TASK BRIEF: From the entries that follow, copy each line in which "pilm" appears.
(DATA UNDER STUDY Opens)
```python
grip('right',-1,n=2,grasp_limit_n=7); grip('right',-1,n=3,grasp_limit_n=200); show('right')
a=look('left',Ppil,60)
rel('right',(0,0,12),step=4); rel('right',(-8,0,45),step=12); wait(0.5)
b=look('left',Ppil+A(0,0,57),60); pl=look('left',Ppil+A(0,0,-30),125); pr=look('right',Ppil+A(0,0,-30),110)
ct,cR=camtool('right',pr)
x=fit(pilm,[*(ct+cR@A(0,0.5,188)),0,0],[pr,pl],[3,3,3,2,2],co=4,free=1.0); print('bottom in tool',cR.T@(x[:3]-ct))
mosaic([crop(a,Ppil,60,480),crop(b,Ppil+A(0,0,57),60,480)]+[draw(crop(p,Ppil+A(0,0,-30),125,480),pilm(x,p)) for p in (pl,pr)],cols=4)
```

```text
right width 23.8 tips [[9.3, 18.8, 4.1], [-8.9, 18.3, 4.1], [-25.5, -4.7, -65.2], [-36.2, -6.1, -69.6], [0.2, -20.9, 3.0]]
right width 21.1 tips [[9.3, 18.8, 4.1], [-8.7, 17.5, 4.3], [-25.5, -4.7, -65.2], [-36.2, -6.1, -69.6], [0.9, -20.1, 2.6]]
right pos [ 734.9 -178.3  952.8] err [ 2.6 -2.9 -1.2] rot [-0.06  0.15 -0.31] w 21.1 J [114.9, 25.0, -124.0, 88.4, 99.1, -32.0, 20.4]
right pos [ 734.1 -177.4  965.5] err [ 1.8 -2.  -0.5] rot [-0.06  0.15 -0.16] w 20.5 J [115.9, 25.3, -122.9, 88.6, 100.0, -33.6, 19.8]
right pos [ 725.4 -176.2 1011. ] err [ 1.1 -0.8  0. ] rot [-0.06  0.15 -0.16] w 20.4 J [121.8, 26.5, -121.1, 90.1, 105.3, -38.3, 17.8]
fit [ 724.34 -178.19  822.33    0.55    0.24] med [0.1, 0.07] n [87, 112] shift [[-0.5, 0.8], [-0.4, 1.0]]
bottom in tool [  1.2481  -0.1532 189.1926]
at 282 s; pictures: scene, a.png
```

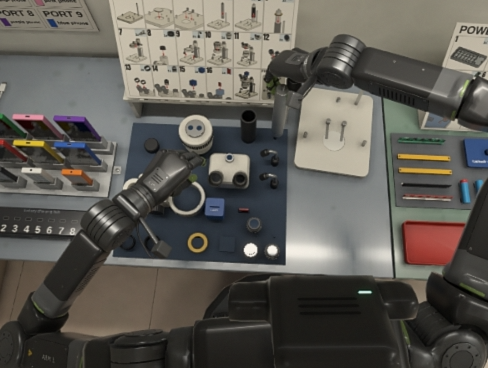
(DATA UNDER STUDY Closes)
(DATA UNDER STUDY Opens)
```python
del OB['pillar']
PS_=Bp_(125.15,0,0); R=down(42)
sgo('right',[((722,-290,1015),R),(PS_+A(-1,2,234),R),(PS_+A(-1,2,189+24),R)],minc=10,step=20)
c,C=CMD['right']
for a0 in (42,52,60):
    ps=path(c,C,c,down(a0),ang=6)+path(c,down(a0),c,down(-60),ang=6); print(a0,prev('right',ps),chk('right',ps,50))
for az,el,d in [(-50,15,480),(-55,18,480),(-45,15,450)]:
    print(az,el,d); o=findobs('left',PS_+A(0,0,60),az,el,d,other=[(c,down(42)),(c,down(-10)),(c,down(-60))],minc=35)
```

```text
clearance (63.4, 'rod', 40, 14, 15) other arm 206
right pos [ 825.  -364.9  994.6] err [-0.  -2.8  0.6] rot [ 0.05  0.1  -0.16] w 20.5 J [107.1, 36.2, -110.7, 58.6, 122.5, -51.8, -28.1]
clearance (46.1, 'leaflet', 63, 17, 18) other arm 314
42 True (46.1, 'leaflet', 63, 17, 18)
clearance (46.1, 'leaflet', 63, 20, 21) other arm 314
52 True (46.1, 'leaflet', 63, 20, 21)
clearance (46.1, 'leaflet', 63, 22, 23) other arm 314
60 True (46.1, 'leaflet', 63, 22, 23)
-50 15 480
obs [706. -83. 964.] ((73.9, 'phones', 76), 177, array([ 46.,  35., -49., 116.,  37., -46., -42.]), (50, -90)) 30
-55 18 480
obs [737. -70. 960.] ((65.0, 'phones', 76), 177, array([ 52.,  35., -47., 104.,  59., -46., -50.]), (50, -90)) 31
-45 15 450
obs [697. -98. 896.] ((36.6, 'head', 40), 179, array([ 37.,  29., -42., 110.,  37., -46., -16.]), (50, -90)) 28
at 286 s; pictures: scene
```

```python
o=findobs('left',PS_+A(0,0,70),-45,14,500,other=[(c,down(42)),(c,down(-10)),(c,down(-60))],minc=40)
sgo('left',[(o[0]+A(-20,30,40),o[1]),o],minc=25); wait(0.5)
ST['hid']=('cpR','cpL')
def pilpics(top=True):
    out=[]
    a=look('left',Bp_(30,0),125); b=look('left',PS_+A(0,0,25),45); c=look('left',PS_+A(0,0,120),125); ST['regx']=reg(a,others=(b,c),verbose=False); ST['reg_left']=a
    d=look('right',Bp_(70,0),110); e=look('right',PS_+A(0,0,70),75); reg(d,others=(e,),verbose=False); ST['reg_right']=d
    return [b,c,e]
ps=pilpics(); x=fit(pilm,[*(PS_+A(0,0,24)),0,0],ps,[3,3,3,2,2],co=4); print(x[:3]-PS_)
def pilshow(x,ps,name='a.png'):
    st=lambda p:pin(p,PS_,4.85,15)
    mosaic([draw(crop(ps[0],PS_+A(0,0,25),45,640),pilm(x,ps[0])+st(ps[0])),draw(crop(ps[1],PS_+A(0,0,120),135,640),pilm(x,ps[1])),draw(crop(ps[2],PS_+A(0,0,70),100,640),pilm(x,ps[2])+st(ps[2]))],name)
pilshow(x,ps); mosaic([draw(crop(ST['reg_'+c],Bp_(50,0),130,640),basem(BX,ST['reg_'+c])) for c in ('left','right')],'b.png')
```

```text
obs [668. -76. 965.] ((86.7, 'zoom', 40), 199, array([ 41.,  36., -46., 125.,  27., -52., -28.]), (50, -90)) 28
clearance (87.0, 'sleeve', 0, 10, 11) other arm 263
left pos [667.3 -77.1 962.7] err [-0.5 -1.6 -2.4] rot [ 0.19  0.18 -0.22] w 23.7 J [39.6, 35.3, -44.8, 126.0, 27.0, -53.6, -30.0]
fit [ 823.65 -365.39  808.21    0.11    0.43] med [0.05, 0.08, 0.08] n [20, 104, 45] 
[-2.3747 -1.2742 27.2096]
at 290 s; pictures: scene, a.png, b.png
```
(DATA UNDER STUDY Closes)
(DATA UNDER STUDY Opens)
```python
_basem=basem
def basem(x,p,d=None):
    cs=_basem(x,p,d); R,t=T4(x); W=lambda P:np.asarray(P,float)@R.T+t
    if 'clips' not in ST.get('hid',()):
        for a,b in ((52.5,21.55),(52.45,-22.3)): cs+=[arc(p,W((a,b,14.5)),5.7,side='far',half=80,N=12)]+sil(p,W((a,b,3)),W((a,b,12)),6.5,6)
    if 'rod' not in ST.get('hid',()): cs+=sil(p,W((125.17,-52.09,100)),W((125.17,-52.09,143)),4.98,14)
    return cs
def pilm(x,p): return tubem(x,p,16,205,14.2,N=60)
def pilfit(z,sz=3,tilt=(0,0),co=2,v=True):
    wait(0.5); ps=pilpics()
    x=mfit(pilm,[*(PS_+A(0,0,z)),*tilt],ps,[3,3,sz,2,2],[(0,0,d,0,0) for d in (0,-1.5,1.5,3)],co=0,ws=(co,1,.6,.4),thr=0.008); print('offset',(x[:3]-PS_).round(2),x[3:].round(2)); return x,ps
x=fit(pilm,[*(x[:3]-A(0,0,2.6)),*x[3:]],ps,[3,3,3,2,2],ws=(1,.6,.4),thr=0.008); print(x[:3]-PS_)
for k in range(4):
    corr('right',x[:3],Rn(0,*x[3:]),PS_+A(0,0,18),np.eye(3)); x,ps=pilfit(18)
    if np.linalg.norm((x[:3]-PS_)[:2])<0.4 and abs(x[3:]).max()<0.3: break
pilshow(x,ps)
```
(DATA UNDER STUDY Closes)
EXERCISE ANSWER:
x=fit(pilm,[*(ct+cR@A(0,0.5,188)),0,0],[pr,pl],[3,3,3,2,2],co=4,free=1.0); print('bottom in tool',cR.T@(x[:3]-ct))
mosaic([crop(a,Ppil,60,480),crop(b,Ppil+A(0,0,57),60,480)]+[draw(crop(p,Ppil+A(0,0,-30),125,480),pilm(x,p)) for p in (pl,pr)],cols=4)
ps=pilpics(); x=fit(pilm,[*(PS_+A(0,0,24)),0,0],ps,[3,3,3,2,2],co=4); print(x[:3]-PS_)
    mosaic([draw(crop(ps[0],PS_+A(0,0,25),45,640),pilm(x,ps[0])+st(ps[0])),draw(crop(ps[1],PS_+A(0,0,120),135,640),pilm(x,ps[1])),draw(crop(ps[2],PS_+A(0,0,70),100,640),pilm(x,ps[2])+st(ps[2]))],name)
def pilm(x,p): return tubem(x,p,16,205,14.2,N=60)
    x=mfit(pilm,[*(PS_+A(0,0,z)),*tilt],ps,[3,3,sz,2,2],[(0,0,d,0,0) for d in (0,-1.5,1.5,3)],co=0,ws=(co,1,.6,.4),thr=0.008); print('offset',(x[:3]-PS_).round(2),x[3:].round(2)); return x,ps
x=fit(pilm,[*(x[:3]-A(0,0,2.6)),*x[3:]],ps,[3,3,3,2,2],ws=(1,.6,.4),thr=0.008); print(x[:3]-PS_)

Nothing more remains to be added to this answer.